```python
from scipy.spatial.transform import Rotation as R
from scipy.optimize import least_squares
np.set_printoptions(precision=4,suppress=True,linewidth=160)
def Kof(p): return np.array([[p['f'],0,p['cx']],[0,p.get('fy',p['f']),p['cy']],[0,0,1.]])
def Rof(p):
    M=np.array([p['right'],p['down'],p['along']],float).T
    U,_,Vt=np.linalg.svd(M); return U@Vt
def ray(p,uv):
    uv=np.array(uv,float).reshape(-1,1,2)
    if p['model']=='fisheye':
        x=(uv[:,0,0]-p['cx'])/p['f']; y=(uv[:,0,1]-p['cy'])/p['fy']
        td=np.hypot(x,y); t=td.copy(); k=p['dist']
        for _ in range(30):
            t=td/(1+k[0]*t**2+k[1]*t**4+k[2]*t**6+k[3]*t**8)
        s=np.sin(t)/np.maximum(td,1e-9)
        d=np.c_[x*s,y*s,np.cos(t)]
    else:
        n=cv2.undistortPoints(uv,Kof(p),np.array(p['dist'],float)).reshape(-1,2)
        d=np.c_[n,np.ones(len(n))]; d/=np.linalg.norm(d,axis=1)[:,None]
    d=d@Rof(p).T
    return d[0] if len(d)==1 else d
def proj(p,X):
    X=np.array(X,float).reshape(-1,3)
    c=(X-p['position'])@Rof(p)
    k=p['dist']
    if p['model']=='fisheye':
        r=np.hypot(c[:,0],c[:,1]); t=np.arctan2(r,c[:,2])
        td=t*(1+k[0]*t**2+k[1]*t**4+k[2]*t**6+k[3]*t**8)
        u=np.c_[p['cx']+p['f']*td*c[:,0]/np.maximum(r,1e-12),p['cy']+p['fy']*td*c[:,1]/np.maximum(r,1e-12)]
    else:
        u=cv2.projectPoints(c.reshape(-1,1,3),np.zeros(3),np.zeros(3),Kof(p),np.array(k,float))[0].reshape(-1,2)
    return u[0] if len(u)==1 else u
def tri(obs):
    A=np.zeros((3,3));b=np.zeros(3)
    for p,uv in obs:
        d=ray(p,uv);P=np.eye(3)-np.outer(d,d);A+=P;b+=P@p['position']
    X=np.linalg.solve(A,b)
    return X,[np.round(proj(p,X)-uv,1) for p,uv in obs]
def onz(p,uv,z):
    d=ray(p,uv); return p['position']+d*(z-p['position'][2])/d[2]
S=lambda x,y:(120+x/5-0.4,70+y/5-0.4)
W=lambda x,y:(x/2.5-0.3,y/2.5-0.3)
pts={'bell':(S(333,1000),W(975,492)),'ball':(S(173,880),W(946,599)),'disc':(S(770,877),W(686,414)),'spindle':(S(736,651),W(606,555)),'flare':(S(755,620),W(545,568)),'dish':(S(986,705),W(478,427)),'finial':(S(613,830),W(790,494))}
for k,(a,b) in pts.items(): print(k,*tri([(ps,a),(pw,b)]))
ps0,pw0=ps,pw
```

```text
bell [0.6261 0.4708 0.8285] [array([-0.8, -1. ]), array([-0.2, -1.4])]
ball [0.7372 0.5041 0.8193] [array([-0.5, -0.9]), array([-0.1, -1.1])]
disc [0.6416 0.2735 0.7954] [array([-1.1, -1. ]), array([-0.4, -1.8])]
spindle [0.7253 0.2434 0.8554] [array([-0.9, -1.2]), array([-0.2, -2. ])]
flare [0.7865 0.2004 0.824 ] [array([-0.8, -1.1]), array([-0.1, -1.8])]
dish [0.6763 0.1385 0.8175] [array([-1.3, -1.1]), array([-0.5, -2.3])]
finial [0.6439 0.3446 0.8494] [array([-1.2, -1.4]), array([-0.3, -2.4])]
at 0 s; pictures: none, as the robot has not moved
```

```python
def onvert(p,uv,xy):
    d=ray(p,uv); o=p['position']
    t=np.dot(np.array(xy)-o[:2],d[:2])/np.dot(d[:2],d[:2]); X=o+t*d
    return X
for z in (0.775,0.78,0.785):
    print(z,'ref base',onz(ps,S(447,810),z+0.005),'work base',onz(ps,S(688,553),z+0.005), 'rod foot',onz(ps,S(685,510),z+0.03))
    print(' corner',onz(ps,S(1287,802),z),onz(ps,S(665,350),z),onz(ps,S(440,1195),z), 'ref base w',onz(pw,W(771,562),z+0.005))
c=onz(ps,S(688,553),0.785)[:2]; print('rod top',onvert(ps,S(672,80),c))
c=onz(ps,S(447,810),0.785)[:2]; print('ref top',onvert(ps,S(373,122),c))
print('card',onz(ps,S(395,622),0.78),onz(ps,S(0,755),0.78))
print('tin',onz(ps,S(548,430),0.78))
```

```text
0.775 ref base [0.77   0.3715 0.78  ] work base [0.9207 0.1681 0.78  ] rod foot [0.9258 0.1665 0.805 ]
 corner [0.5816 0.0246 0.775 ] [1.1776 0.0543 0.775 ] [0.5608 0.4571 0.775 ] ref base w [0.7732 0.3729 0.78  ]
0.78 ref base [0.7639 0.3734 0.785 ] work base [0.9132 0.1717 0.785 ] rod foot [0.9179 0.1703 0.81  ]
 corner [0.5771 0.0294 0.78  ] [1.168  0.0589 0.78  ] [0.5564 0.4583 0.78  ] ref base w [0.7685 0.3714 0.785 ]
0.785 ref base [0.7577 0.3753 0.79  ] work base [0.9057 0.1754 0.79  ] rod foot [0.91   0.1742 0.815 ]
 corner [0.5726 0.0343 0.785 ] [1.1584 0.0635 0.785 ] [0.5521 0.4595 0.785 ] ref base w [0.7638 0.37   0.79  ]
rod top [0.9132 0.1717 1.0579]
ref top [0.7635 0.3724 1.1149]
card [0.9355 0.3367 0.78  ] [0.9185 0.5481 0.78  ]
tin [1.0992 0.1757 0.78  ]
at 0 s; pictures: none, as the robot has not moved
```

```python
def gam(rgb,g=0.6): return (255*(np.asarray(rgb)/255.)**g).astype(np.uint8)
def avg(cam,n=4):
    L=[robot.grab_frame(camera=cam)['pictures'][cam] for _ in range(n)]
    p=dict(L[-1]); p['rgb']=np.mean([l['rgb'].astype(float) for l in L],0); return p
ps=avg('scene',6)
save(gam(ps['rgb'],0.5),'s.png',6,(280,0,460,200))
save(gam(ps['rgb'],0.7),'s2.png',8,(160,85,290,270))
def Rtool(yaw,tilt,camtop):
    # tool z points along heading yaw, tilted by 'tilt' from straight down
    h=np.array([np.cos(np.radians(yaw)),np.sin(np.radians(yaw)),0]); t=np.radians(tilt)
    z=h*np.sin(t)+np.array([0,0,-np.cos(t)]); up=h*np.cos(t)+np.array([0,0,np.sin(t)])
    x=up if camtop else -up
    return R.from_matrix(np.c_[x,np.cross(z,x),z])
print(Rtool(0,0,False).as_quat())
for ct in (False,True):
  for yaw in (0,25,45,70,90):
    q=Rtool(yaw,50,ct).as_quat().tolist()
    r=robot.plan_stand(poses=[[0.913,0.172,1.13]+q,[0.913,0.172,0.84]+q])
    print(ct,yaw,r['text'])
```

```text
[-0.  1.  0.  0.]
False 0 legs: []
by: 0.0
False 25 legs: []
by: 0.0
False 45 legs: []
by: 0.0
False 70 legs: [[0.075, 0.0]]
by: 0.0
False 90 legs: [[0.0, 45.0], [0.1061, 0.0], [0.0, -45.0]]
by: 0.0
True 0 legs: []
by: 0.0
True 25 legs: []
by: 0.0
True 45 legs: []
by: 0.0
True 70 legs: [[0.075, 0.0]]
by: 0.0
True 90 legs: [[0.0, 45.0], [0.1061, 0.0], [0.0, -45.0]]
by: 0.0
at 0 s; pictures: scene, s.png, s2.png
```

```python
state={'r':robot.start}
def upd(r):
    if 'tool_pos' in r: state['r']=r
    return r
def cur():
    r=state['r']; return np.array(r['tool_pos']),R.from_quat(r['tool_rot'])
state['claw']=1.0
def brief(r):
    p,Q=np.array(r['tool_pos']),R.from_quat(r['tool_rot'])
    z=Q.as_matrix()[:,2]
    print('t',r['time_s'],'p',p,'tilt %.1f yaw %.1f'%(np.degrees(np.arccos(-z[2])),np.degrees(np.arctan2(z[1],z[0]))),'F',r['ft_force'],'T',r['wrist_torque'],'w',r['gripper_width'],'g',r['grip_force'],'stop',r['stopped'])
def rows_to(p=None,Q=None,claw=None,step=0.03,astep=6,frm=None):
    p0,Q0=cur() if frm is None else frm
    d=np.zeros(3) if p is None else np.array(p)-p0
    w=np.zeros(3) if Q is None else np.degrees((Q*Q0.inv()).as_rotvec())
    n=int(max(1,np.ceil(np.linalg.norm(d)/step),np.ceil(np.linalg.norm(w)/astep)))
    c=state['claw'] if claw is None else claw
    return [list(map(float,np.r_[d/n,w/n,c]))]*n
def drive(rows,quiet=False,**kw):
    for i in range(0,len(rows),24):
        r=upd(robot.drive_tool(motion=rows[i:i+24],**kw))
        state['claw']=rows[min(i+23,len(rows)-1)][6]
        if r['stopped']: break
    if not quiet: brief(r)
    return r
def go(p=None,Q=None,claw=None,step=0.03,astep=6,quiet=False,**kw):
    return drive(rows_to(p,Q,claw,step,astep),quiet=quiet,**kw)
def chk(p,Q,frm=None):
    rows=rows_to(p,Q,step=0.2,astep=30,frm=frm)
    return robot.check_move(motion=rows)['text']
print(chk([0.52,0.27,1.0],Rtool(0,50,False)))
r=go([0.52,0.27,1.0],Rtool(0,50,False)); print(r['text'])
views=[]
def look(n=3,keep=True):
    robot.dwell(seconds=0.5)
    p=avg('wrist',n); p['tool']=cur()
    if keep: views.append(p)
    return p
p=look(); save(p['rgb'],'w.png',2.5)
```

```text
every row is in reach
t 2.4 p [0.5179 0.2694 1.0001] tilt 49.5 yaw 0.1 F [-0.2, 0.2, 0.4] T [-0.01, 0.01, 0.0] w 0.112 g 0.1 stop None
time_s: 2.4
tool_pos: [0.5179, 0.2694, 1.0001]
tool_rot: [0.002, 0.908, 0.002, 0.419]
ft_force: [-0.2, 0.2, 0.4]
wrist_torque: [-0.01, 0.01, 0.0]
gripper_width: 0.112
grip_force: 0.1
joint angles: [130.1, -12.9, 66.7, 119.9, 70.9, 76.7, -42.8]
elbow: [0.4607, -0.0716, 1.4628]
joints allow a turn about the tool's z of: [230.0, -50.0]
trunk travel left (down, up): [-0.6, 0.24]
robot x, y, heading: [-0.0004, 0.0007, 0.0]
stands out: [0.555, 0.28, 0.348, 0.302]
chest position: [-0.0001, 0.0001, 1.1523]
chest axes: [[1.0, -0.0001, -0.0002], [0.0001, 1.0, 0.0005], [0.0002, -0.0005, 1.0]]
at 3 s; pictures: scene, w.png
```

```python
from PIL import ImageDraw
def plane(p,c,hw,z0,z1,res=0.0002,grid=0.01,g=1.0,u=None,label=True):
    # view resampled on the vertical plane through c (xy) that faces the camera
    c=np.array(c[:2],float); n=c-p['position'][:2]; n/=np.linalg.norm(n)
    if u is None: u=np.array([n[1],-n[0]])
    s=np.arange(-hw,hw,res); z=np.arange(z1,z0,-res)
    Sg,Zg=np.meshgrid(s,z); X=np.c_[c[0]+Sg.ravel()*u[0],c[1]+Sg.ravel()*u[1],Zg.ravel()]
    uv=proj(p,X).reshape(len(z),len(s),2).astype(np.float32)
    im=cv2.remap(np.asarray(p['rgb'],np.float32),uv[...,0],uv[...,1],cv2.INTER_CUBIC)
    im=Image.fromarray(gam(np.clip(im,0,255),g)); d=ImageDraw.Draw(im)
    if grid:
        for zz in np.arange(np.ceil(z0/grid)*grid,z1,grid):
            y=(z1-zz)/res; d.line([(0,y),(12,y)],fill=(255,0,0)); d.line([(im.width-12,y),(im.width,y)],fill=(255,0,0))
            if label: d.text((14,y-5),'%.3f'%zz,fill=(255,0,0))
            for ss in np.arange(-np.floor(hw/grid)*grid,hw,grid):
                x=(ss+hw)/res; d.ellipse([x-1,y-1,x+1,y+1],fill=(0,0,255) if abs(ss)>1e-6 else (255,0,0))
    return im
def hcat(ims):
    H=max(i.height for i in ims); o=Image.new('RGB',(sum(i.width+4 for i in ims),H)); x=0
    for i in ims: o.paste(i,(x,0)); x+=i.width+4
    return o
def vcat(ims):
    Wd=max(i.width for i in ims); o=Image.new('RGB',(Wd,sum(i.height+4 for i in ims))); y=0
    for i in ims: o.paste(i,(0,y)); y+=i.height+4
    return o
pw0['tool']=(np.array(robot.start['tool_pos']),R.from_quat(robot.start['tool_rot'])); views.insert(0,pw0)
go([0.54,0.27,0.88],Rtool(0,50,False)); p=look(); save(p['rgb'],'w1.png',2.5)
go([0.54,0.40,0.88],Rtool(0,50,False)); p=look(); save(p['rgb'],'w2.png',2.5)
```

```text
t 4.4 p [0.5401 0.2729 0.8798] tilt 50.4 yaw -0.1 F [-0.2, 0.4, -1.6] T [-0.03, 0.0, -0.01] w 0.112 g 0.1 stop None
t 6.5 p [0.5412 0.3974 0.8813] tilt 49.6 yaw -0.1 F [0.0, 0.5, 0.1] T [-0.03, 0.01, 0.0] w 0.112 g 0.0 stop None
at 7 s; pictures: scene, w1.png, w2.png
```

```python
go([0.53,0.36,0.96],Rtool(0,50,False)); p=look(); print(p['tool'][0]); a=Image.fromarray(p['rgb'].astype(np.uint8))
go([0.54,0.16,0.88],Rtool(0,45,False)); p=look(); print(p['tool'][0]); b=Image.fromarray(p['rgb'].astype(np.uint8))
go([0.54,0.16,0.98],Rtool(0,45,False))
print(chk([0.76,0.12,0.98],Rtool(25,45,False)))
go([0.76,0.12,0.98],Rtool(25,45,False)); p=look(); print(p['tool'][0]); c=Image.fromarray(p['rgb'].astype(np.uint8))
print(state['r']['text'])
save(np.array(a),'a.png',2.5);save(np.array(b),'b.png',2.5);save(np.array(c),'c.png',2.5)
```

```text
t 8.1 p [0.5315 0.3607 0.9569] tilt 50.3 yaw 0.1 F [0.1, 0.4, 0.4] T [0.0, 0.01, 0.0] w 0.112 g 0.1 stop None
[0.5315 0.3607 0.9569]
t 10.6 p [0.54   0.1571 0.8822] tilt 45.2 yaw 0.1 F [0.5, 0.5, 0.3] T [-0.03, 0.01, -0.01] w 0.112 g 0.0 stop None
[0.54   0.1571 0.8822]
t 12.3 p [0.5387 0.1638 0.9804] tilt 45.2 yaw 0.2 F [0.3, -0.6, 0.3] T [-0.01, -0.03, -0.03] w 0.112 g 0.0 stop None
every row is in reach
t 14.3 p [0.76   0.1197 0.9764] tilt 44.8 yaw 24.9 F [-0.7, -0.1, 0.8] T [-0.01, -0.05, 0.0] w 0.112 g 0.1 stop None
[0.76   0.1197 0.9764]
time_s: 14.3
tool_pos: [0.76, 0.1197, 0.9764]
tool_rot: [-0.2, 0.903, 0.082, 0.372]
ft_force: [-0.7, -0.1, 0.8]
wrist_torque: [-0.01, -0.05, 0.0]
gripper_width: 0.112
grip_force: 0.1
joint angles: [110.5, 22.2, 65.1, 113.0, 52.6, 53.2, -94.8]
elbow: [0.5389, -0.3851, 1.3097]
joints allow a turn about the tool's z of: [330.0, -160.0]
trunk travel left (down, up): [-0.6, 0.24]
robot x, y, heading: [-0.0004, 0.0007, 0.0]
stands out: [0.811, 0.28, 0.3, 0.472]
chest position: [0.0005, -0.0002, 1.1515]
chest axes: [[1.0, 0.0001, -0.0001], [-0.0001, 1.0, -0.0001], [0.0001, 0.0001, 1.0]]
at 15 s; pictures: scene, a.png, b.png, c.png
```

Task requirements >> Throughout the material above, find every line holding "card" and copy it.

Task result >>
print('card',onz(ps,S(395,622),0.78),onz(ps,S(0,755),0.78))
card [0.9355 0.3367 0.78  ] [0.9185 0.5481 0.78  ]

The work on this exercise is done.